El ambiente en el Ibrox Stadium pasó del júbilo a la incertidumbre cuando las autoridades del Reino Unido, bajo la estricta consigna police separate, tuvieron que intervenir de emergencia tras la victoria del Celtic 4-2 sobre el Rangers en una dramática tanda de penales. El silbatazo final no trajo la paz esperada, sino una invasión de cancha masiva por parte de ambas aficiones que obligó a un despliegue inmediato de seguridad para evitar una tragedia en uno de los derbis más apasionantes y peligrosos del planeta.
Los reportes iniciales indican que la situación escaló rápidamente cuando bengalas de color verde y azul comenzaron a surcar el aire, mientras cientos de seguidores burlaban las vallas de seguridad. En medio de este escenario volátil, los elementos de seguridad trabajaron para que la acción de police separate lograra crear una barrera humana efectiva entre los sectores radicales de los Bhoys y los Gers. Los gritos, el humo denso y la confusión total se apoderaron del terreno de juego durante varios minutos, recordando los capítulos más oscuros de esta rivalidad religiosa y deportiva que históricamente ha dividido a la ciudad de Glasgow.
Para los aficionados en México y el resto de Latinoamérica, este enfrentamiento, conocido mundialmente como el Old Firm, siempre genera un interés especial por su intensidad, que a menudo se compara con la de un Clásico Nacional o un Boca-River. En México se sigue con atención debido a la huella que dejaron jugadores nacionales en el futbol escocés en años recientes, y lo ocurrido hoy es un duro recordatorio de que la pasión mal entendida no conoce fronteras geográficas. Por otro lado, en España la noticia ha resonado con fuerza, ya que este tipo de incidentes pone en alerta máxima a las ligas europeas sobre la necesidad de blindar los protocolos de seguridad en partidos de altísimo riesgo.
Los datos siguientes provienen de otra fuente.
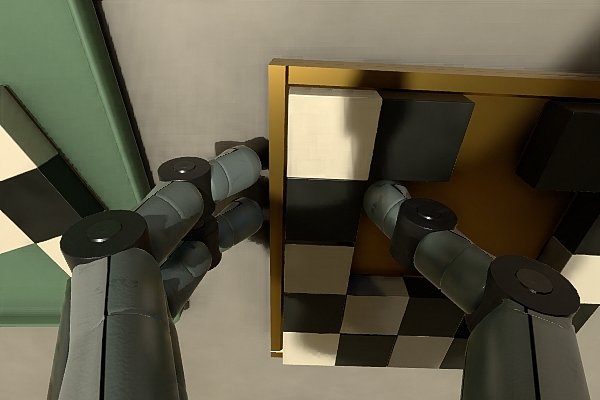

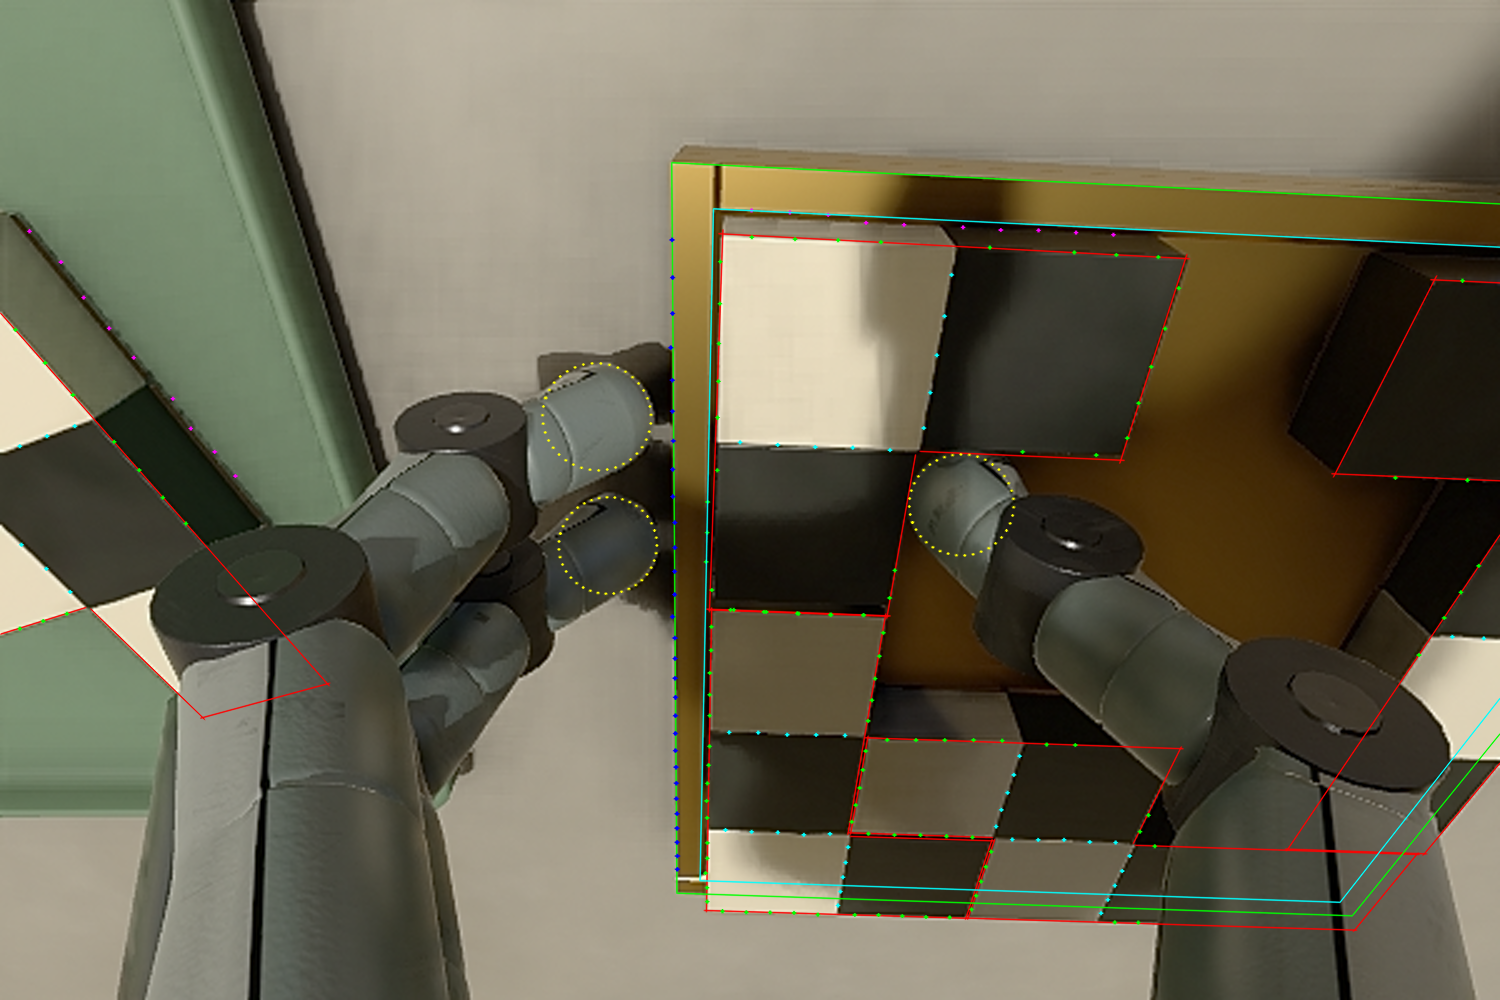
Lo que sigue ahora para ambas instituciones es una investigación exhaustiva por parte de la Federación Escocesa de Futbol y las autoridades locales para identificar a los responsables de iniciar los disturbios. Se esperan sanciones ejemplares que podrían incluir multas económicas severas o incluso el cierre parcial de las tribunas para los próximos encuentros de liga. Por ahora, el saldo oficial es de una tensión latente y una mancha en un resultado deportivo que debería haber sido el único protagonista de la tarde en el histórico estadio de Glasgow.